Sorry to say, but you're cargo-cult-programming. The way you probably do it now with processEvents is just a crippled verison of the proper way which makes you subjectively feel better.
That's fine, i just used it to benchmark Qt. Qt's horrible for anything besides I/O when it comes to games. If i let it render any GUI, it eats much more resources than my 3D rendering code. This library is obsolete for real-time games.

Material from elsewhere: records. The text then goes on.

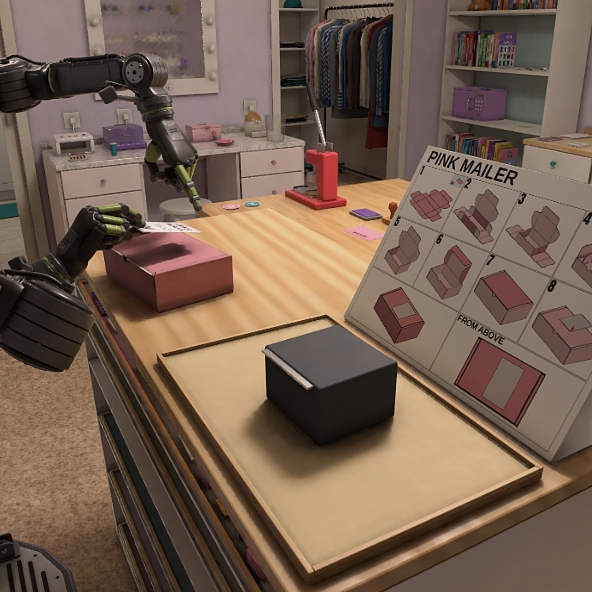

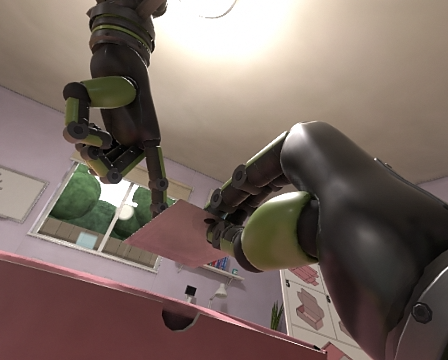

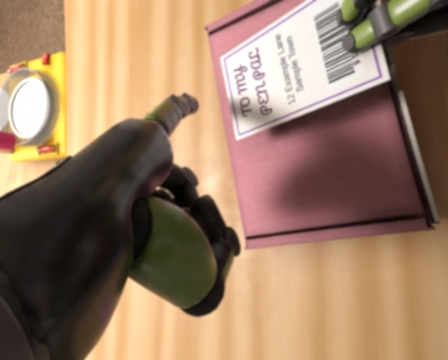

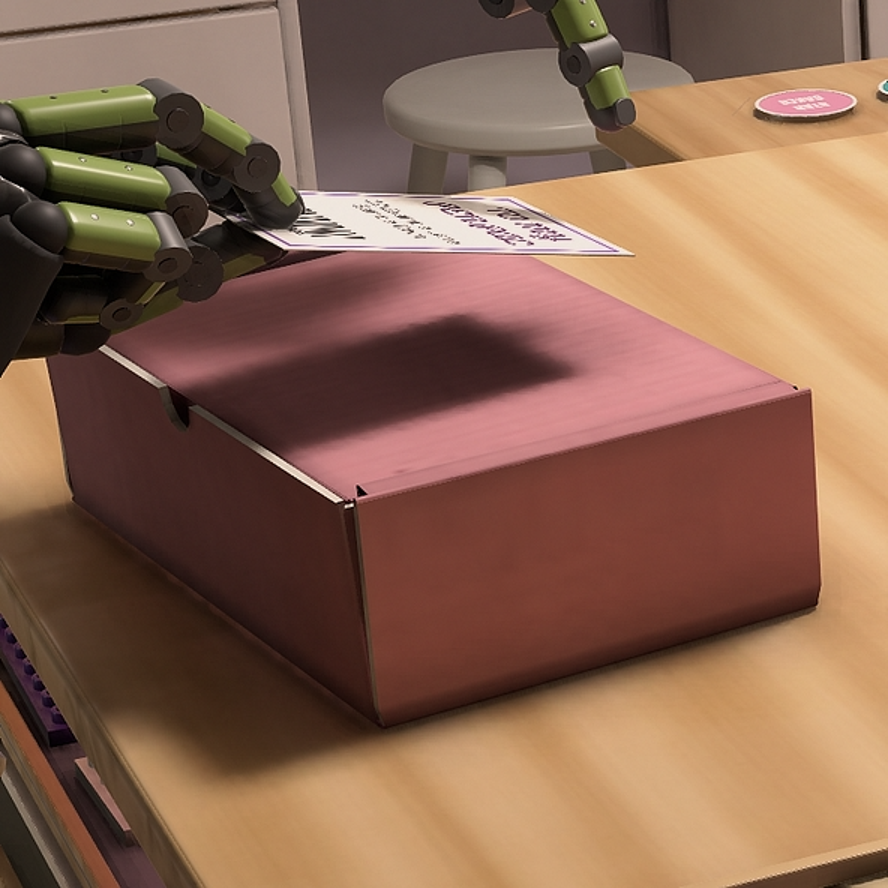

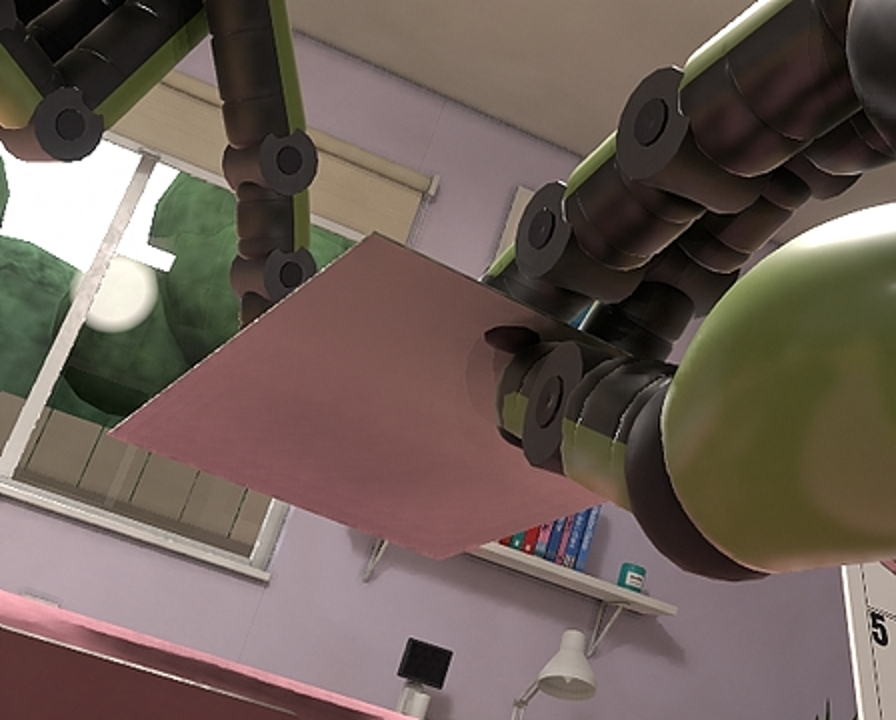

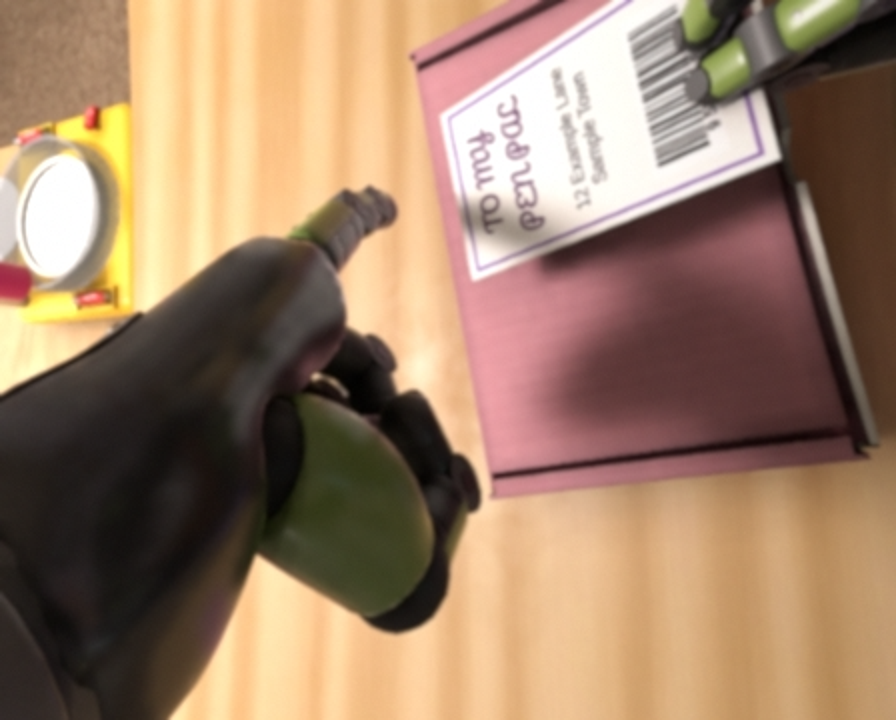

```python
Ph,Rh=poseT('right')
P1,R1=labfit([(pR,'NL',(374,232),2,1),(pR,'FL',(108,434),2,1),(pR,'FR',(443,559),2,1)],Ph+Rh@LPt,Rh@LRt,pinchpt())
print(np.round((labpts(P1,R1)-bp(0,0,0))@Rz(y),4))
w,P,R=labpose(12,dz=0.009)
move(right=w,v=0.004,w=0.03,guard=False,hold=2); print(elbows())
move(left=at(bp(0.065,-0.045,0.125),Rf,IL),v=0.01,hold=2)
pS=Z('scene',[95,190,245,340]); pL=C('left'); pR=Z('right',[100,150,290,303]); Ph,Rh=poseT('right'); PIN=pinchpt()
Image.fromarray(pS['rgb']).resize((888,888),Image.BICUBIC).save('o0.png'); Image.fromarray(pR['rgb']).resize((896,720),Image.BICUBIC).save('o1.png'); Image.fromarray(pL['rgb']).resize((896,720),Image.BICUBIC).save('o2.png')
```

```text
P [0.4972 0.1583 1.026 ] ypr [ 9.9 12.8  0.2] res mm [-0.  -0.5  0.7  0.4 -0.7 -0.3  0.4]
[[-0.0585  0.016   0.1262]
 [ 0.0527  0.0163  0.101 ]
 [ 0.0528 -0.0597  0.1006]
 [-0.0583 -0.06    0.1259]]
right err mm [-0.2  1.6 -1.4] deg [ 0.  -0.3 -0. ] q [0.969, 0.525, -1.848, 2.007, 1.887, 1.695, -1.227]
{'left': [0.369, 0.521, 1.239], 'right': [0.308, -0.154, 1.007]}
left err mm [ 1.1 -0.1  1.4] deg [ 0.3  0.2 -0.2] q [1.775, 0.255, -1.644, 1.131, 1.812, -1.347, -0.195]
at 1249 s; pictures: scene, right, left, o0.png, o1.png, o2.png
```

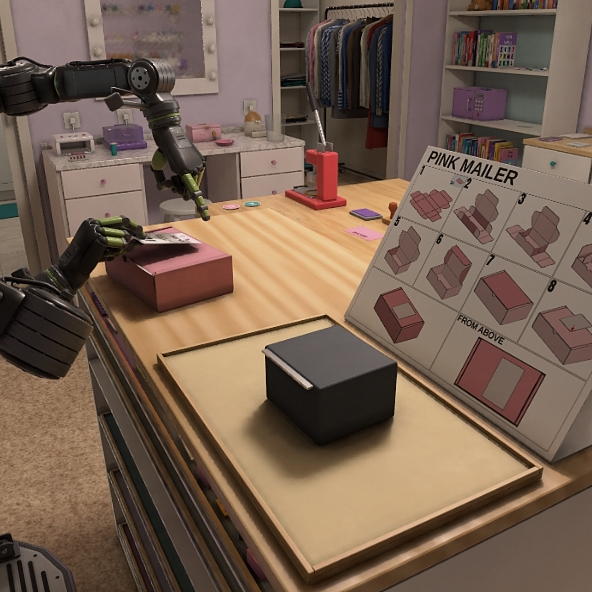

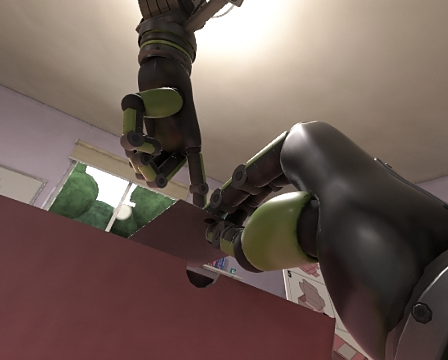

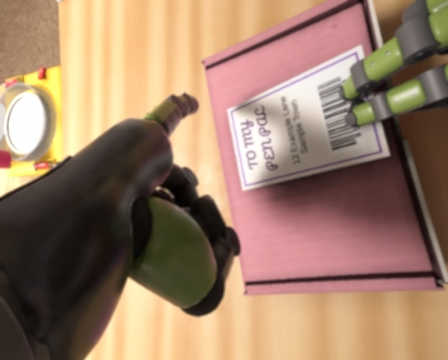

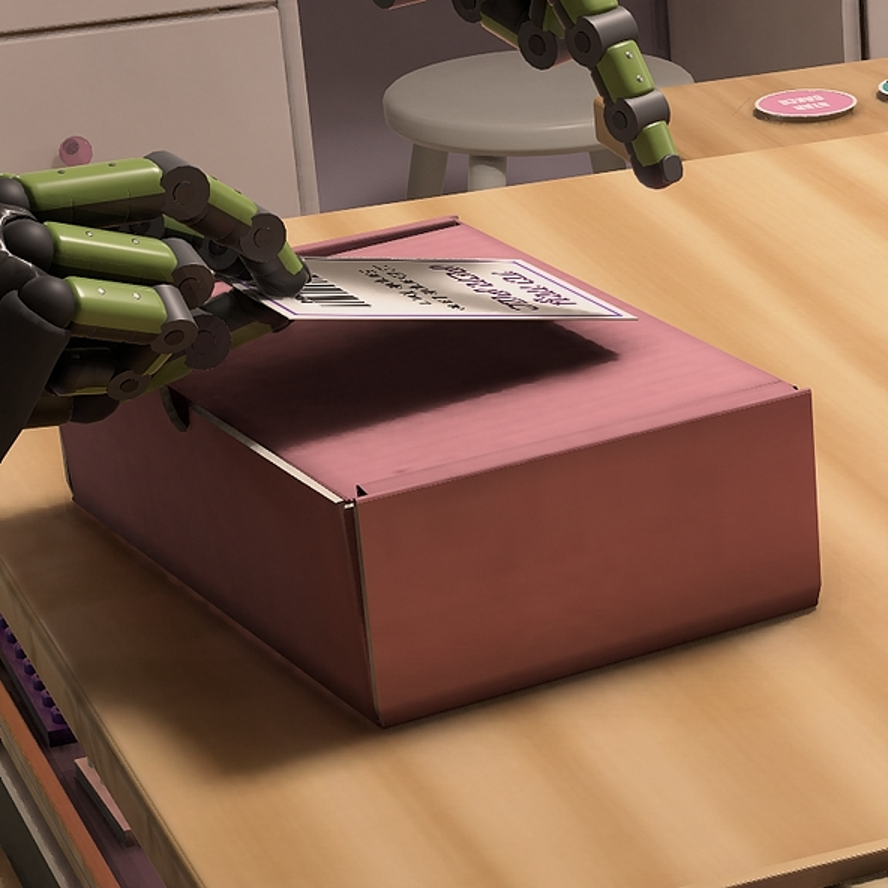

It was never meant for real time games: The rendering architecture is in no way suited for those. GUI rendering (in QWidgets and Qt Quick 1) does not use the graphics hardware much and even if it does it can't make very efficient use of it. So of course it uses more resources, assuming you are referring to CPU cycles here. For normal UIs that is just fine. For use in UIs overlayed on 3D scenes you will need to decouple the UI rendering from the 3D rendering.
Qt Quick 2 does use a architecture that lends itself much better to current 3D hardware by the way.
PS: Calling qprocessevents() is not what I meant by decoupling. Doing that is just stupid as already explained by DerManu.
I know it wasn't meant for real-time games, that's why i benchmarked it. I'll check Qt Quick though.